13/09/2010 23:00 Journal LA CROIX Les associations craignent de ne plus pouvoir remplir leur missionUne quarantaine d’organisations lancent mardi 14 septembre un appel à la mobilisation citoyenne contre les orientations sociales et budgétaires qui fragilisent les personnes qu’elles accompagnent
Les associations du champ sanitaire et social tirent mardi 14 septembre la sonnette d’alarme et n’ont pas choisi leur date au hasard. À deux jours de la présentation et de l’examen du budget 2011 de l’État devant le Parlement, une quarantaine d’organisations (1) représentant les familles, les handicapés, les patients, les exclus s’expriment aujourd’hui d’une seule voix. Dans une opération appelée « Investir sur la solidarité », elles dénoncent les orientations sociales et financières du gouvernement.
« Nous lançons cet appel car nous voulons réaffirmer la place des associations dans la société, précise Patrice Tripoteau, directeur du pôle « actions nationales » de l’Association des paralysés de France (APF). La solidarité n’est perçue que comme un coût, alors qu’il s’agit d’un investissement. Si le gouvernement continue sur sa lancée, nous ne pourrons bientôt plus continuer nos actions. Dans le cas de l’accompagnement des personnes en situation de handicap, un travailleur social qui donnait à manger à deux personnes hier devra s’occuper de quatre personnes demain. Il ne faut pas que l’assainissement budgétaire se transforme en un rabotage de la qualité des soins apportés aux personnes en difficulté. »

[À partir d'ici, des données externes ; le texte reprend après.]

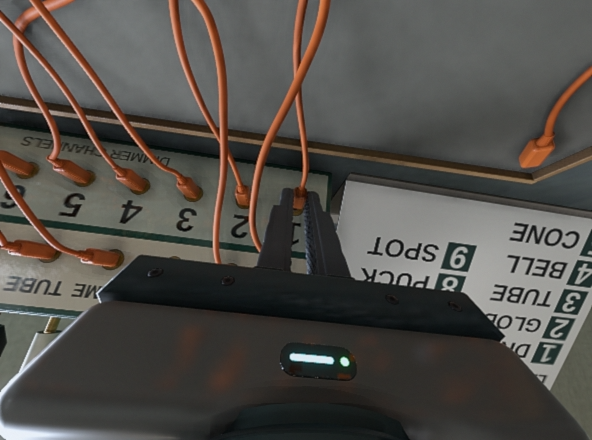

Selon Jean-Pierre Dubois, président de la Ligue des droits de l’homme (LDH), il s’agit globalement de pointer du doigt le mouvement de ciseaux dans lequel se trouvent aujourd’hui pris les exclus. « D’un côté, il y a la crise, qui a fait monter en flèche la précarité et en même temps le besoin de prise en charge, souligne-t-il. De l’autre, le démantèlement des services locaux de lutte contre l’exclusion, et les coupes dans les moyens alloués aux associations.
Sur le terrain, des milliers de personnes en situation d’abandon
L’urgence monte. Sur le terrain, ce sont des milliers de personnes en situation d’abandon. Avec la décentralisation des directions de l’action sociale, ce sont les trois quarts des moyens en argent et en personnel qui ont été supprimés, sans qu’il y ait eu de véritable relais. »

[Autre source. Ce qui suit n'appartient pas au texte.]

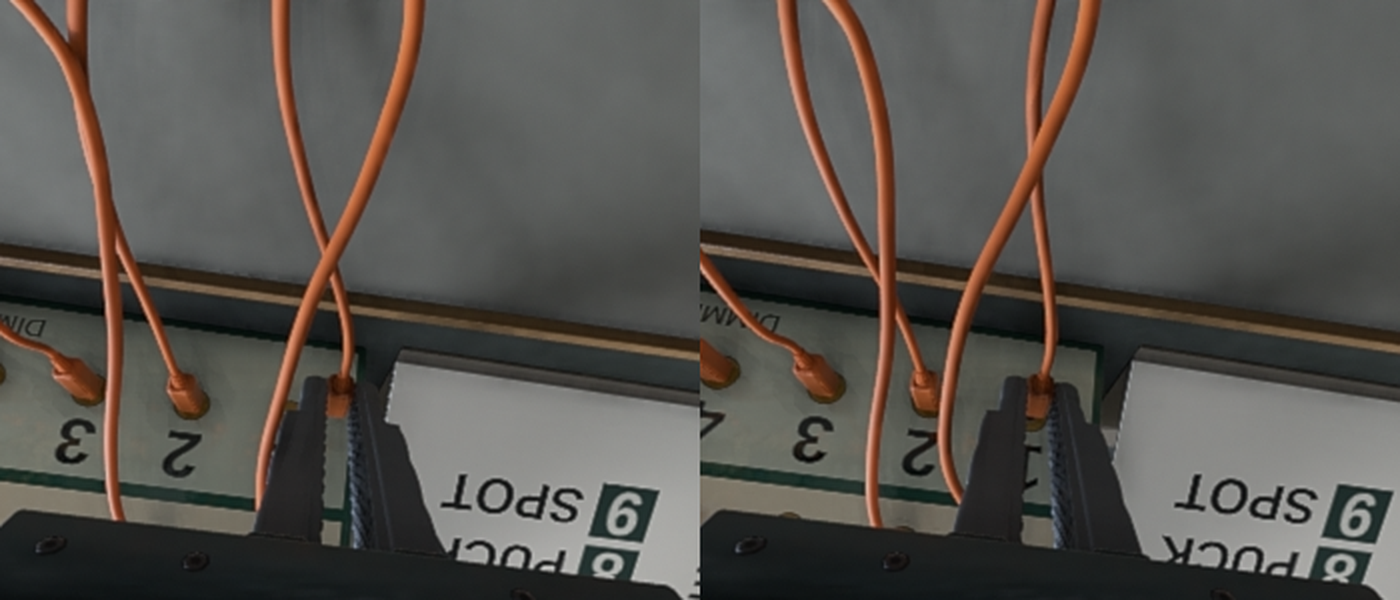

Même exaspération du côté des associations qui viennent en aide aux aînés. Joëlle Le Gall, présidente de la Fédération nationale des associations de personnes âgées et de leurs familles (Fnapaef), constate que son secteur n’a plus aujourd’hui les moyens de s’occuper convenablement des personnes âgées en perte d’autonomie.
« Si de nouvelles réductions budgétaires ont encore lieu, on risque de ne plus pouvoir s’occuper d’elles du tout ! s’inquiète-t-elle. Si l’État s’obstine à réduire sa contribution à nos actions, on ne s’en sortira jamais. On ne peut pas avoir d’un côté une population vieillissante qui s’accroît et de l’autre un budget qui rétrécit. »
Cinq millions de patients sans complémentaire de santé
Vigilant sur la couverture des risques liés à la maladie, Christian Saout, président du Collectif inter associatif sur la santé, a lui aussi décidé de rejoindre le mouvement de protestation. « Aujourd’hui, la France compte cinq millions de patients sans complémentaire de santé, alors que le reste à charge après remboursement est le plus élevé d’Europe, s’indigne-t-il. La couverture maladie universelle a certes permis de mettre à l’abri les plus pauvres. Mais une famille avec deux enfants, pour des soins courants, n’est remboursée que pour moitié. Nous demandons un débat national pour savoir si réellement les Français veulent d’un système de santé à l’américaine, avec des traitements différents selon le niveau de ressource de ses citoyens. »
Le collectif « Investir sur la solidarité » veut aujourd’hui se faire entendre du gouvernement pour préserver les moyens de l’action sociale. Il compte aussi sur la mobilisation de chacun en lançant une pétition en ligne (www.investirsurlasolidarite.org).
Jean-Baptiste FRANÇOIS et Martin WEILL (1) Dont l’Association des paralysés de France (APF), l’Union nationale interfédérale des œuvres et organismes privés sanitaires et sociaux (Uniopss), la Fnath, association des accidentés de la vie, l’UNA (Union nationale de l’aide, des soins et des services aux domiciles), la Fédération nationale pour l’insertion des personnes sourdes et des personnes aveugles en France (Fisaf), etc.